Re: What is analysis?

From: David Cressey <cressey73_at_verizon.net>
Date: Mon, 03 Dec 2007 16:11:15 GMT
Message-ID: <DUV4j.5675$gs.4727_at_trndny08>


"Jon Heggland" <jon.heggland_at_ntnu.no> wrote in message news:fj14mv$n05$1_at_orkan.itea.ntnu.no...
> Quoth David Cressey:
> > "Jon Heggland" <jon.heggland_at_idi.ntnu.no> wrote in message
> > news:fj0fhm$ad9$1_at_orkan.itea.ntnu.no...
> >> [...]
> > In the above terms, the opposite of analysis is synthesis. I like to
think
> > of the overall life cycle as consisting of "problem analysis and system
> > synthesis".
>
> Yes, I was thinking about analysis and synthesis when I spoke my piece.
>
> >> No. Nothing that covered analysis /thoroughly/, at least, and certainly
> >> not /formally/. I've learned a few diagramming notations in my time,
but
> >> I've never had analysis presented as a science as opposed to an art or
> >> craft.
> >
> > Maybe it is an art or craft rather than a science. Maybe presenting as
if
> > it were a science is missing the point.
>
> I was half hoping that you might know of any science in the area, since
> you used the term "formal analysis" earlier, and seemed surprised that
> there is confusion about what analysis is. Oh well. :)
>

I don't think of "formal" as a code word for "scientific". In fact, I don't even think "engineering" is code for "scientific". Science is about discovery. Engineering is about invention. There is a lot of overlap in the language, the tools, the method and the mode of thought. But they aren't interchageable.
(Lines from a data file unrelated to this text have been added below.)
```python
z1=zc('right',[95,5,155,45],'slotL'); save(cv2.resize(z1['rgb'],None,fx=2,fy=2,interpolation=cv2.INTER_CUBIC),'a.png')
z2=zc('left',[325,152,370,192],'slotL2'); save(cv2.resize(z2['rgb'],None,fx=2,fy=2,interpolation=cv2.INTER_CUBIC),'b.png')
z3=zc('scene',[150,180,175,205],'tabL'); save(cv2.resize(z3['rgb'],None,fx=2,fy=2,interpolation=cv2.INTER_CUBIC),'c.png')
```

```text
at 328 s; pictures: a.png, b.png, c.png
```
> >> I have a database of currently 102 relvars with in total 590
attributes.
> >> No formal analysis, whatever that means. I drew some pictures in the
> >> beginning for communication, but once I had a prototype, it was simpler
> >> to just show, tell and ask. People understand tables just fine. What do
> >> you mean, "What happened after that?"
> >
> > I think you answered the question. You raise a very important point:
> > prototyping
> > and successive apporximation. You didn't say successive approximation,
but
> > I'm inferring that from the word "ask". Prototyping has always been an
> > attractive alternative to analysis.
>
> "Approximation" sounds strange to my ears in this context; I usually
> talk about "iterative development". Which goes almost without saying; I
> can hardly imagine building an information system any other way. The
> users have hardly any idea what they want until I show them something.
>

I'll accept "iterative development" as better sounding than "successive approximation".
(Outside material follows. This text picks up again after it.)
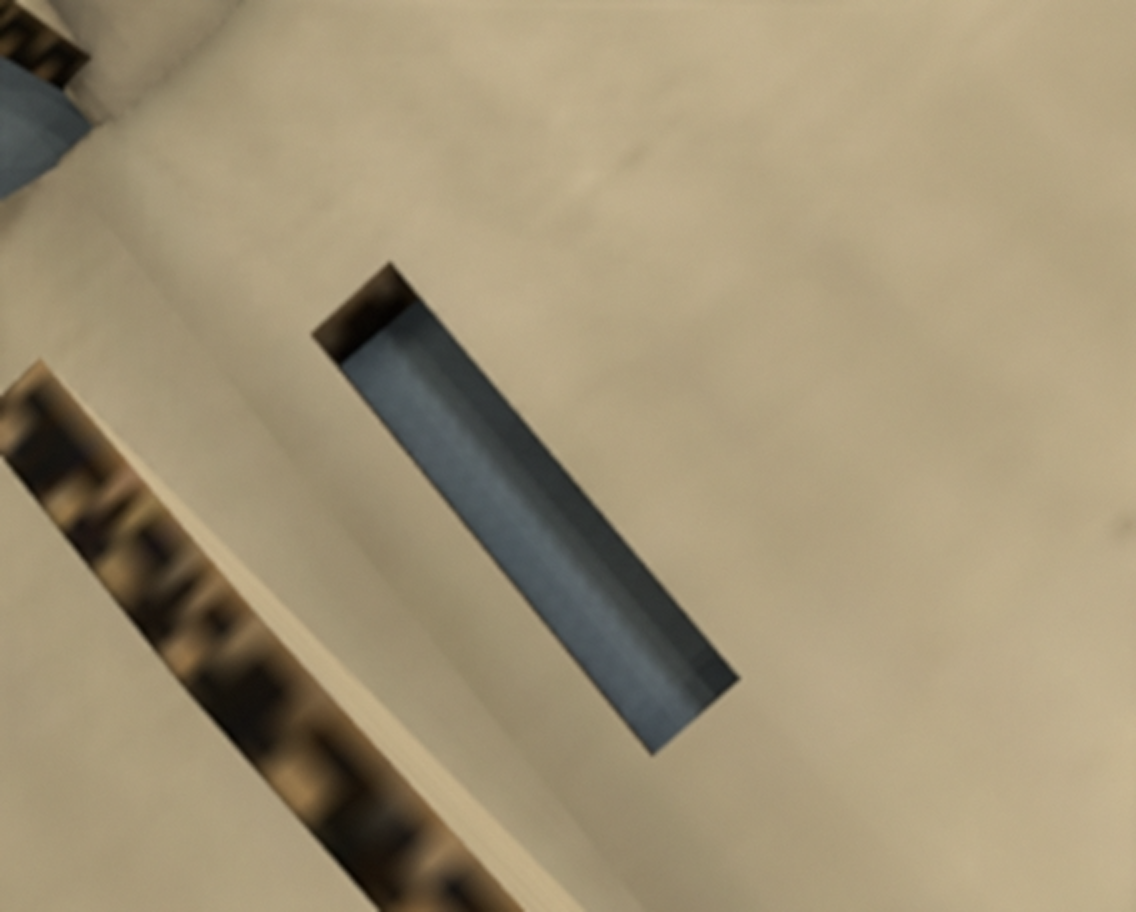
And I'll accept that information systems evolve along with changing requirements. But
I'll also claim that some good analysis can accomplish in weeks when take
months worth of iterative development. I've seen analysts that are better than I am doing their work. It's really impressive, except that the interviewees are generally nuimpressed. One manager's summary: "He's not very bright, but at least he's thorough." What the manager didn't know is that the analyst deliberately asked the same question over and over again in different words. If he had gotten different answers each time, that would have told him something he needed to know.

> > How do you show people a table? Do you se a diagram? Do you show the
table
> > through the lens of the application you are building? Do you give them
what
> > MS Access calls a "datasheet view"?
>
> I'm not familiar with Access. My tool of choice, Dataphor, creates GUIs
> from table (or rather view) definitions. There isn't any clear
> separation between the database and the application(s). So I show them
> the actual application, which shows actual database tables/views quite
> plainly.

Fair enough. That's really what I was after. I hold no brief for Access. It's just that it existed on almost every desktop that I used at a client's site, it was easy to link to "the real database", and it had a very easy learning curve, from my point of view.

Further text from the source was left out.